The course played fairly easy for the participants as during the first two days, of the four day competition, there was hardly any wind above the cliffs of Maspalomas, on this sunny south facing course looking out to sea. Some great scores were being produced and on day three, China’s Ashun Wu claimed a course record of 61.   The wind did pick up on the fourth day, but nothing could stop the young South African, Garrick Higgo, conjuring an excellent final round of 63 to win the tournament at 25 below par, and with a 3 shot lead, to claim his second European Tour win.    Rafa finished a rather disappointing joint 56th carding -9 for his 4 rounds.

Due to Covid restrictions, unfortunately, no spectator’s  were allowed to attend. But those of us who were very lucky, had managed to get picked for some of the highly prized volunteer spots, to help out with the European Tour TV productions team.  I had one job.  My role was simply to report back to the producer on the progress of each shot, from each player, in the group I was following.  This should have been an easy task, not to mention an amazing experience, getting to be really up close to the players, with full access to go where ever I wanted, and report back.  But then, somehow,  I managed to get unexpectedly involved in the action, just a touch more than I would have liked.

On the first hole, there was I, ready to spot, about 300 yards down the fairway, among the palm trees, watching my group tee off. The first 2 players both found the centre of the fairway, then trouble loomed from out of a clear blue sky.  I didn’t spot it until it was too late, after Italian golfer, Guido Migliozzi hit a powerful tee shot, with a lot of right draw on the ball, next thing I knew the ball had found me, knocking me right on the head!  I hit the deck, suffering a big gash to my skull, claret all over my sheet full of notes, suddenly, all attention was on me, with a swift acting medical team causing a stir, before whisking me off to an ambulance, literally having to be carried off the field, and on my way all the way up to the capital, Las Palmas, to get my flesh wound, and cracked nut, stapled back together along with a precautionary head scan.  5 hours later I was discharged and luckily all was ok.  Funny thing was, I actually did the young Italian a favour, as his ball bounced back onto the fairway, rather than getting stuck among the trees, but the price was having to get my head examined, and ending up looking like Mister Bump.

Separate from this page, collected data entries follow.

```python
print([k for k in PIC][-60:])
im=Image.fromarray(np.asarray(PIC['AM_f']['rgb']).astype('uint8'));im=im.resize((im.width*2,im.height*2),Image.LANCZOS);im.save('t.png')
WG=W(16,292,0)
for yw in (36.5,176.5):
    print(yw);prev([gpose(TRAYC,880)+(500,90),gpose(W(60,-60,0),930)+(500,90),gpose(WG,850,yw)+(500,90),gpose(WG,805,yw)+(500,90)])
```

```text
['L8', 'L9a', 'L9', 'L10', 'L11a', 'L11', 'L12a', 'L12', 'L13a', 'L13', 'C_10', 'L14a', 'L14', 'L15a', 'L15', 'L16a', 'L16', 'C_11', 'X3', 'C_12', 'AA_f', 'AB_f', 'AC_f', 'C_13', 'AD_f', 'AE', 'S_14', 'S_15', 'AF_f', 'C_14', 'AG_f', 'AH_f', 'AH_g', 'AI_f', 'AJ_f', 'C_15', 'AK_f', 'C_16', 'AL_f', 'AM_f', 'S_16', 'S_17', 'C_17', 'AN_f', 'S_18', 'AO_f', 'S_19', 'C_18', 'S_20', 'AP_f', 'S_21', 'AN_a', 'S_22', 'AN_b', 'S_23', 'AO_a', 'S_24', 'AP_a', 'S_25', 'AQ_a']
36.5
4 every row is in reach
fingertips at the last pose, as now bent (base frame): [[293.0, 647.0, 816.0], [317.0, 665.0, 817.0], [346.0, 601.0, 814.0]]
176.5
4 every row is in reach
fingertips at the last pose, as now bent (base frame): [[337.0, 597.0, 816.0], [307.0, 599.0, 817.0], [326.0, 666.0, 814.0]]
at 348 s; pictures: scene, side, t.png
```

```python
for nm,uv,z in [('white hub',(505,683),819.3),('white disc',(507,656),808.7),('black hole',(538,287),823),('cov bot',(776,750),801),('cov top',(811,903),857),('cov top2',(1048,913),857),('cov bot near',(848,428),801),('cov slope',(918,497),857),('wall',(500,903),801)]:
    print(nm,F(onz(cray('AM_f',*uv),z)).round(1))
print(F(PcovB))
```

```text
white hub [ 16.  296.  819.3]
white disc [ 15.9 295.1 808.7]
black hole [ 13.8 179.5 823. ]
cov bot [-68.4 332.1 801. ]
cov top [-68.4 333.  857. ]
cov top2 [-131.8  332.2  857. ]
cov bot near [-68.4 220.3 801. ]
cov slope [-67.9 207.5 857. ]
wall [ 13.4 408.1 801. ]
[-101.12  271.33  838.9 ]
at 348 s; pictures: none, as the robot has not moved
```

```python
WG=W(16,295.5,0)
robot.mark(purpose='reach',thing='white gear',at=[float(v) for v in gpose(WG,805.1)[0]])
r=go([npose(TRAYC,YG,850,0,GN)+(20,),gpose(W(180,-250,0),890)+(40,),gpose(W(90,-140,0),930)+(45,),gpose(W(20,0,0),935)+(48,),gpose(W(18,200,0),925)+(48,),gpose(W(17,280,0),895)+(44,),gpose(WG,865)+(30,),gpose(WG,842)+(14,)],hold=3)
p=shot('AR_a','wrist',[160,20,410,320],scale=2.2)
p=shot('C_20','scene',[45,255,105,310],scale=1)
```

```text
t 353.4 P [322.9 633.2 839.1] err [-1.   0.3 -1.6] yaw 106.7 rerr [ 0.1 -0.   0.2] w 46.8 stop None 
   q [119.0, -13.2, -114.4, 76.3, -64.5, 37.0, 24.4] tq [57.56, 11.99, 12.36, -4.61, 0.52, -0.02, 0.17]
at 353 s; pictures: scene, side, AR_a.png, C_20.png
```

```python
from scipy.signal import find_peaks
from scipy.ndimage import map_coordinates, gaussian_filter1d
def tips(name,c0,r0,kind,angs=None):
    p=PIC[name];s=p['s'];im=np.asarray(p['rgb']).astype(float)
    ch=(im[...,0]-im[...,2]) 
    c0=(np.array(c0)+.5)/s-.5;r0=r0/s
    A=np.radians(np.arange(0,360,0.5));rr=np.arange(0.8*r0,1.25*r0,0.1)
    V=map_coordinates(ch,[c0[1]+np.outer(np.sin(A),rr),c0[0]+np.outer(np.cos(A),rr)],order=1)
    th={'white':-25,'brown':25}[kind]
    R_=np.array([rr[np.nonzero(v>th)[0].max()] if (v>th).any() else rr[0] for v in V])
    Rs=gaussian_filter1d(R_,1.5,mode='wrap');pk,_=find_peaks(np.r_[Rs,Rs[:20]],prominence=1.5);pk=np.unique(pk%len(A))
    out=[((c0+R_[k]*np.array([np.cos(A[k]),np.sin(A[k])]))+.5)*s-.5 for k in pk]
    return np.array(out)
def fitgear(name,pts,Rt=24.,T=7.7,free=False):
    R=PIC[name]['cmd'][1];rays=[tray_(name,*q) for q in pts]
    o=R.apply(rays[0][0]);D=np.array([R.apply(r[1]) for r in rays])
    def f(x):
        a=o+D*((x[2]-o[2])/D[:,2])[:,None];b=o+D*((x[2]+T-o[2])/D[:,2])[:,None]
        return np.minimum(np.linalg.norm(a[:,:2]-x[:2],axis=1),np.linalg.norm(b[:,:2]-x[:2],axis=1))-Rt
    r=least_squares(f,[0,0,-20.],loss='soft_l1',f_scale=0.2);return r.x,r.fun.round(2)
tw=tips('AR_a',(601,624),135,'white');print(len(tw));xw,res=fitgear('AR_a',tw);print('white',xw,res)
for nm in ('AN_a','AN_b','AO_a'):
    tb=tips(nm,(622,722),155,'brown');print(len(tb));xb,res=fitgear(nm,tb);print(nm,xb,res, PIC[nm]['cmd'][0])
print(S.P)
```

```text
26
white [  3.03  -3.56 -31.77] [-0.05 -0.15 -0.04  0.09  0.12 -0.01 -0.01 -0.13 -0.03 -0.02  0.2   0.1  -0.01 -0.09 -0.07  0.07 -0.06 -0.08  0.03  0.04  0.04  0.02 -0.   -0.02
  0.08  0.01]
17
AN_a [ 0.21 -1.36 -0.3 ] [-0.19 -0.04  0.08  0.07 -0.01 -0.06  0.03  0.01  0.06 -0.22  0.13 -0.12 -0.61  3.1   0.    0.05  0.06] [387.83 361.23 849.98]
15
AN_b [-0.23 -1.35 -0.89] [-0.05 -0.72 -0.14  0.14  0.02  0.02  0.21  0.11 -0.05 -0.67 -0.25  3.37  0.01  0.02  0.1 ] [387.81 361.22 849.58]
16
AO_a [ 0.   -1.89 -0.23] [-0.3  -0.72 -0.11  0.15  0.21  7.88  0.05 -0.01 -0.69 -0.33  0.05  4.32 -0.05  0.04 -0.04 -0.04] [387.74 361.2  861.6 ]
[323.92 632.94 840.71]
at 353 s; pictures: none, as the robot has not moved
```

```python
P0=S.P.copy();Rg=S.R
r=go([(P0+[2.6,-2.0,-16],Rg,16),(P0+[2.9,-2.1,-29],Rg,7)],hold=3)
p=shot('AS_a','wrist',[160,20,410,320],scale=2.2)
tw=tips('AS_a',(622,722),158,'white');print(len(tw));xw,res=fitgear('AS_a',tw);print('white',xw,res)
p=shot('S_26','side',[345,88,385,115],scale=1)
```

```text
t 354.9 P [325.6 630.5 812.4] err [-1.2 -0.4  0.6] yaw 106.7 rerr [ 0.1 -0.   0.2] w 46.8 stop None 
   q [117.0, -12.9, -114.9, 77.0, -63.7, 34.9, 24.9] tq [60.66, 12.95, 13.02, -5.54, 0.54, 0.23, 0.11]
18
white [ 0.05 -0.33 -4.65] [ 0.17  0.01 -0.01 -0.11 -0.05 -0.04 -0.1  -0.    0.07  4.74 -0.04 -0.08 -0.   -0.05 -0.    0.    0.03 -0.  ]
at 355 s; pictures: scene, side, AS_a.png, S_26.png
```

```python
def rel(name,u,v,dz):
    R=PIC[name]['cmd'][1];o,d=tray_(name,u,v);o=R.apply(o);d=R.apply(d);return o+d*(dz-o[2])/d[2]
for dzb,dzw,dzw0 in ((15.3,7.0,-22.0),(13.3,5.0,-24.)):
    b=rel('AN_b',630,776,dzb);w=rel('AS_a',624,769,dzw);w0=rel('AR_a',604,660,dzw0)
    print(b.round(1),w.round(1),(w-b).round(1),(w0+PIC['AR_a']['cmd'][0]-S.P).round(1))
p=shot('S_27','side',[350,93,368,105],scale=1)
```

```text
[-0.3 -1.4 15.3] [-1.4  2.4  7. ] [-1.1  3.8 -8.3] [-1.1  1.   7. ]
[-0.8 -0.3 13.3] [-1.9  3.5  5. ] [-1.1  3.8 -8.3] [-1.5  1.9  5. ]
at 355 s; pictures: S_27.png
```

Nevertheless, I managed to make it back to the course for day two, with producers and crew all being really kind and making a fuss of me, and to see the rest of the tournament, incident free. Though it certainly hurt, I thoroughly enjoyed the amazing experience of getting up close and personal in one of the worlds great golfing tournaments, right here on the island I love most.

On the final day, Migliozzi actually took the time to come and find me, to apologise for trying to kill me with his rogue ball. He even gave me a few little gifts, and a personnel hand written letter, which really meant a lot to me.

There is talk of the European Tour returning again next year.  The coverage the TV gave was of course excellent promotion for the golf course, and the local area as well as our beautiful Island, with a steady stream of complimentary commentaries from the TV presenters, being broadcast across the world to an audience in its millions.   Lets hope they ask me again to volunteer next year, but this time I might just wear a tin helmet.

Following the great success on Gran Canaria’s most famous sunny southern coast, the European Tours production headed off to a markedly cloudier week on the Costa Adeje to take on the next two events back-to-back: the Tenerife Open and the Tenerife Championship, added to the calendar at the last minute following the postponement of the Open de France.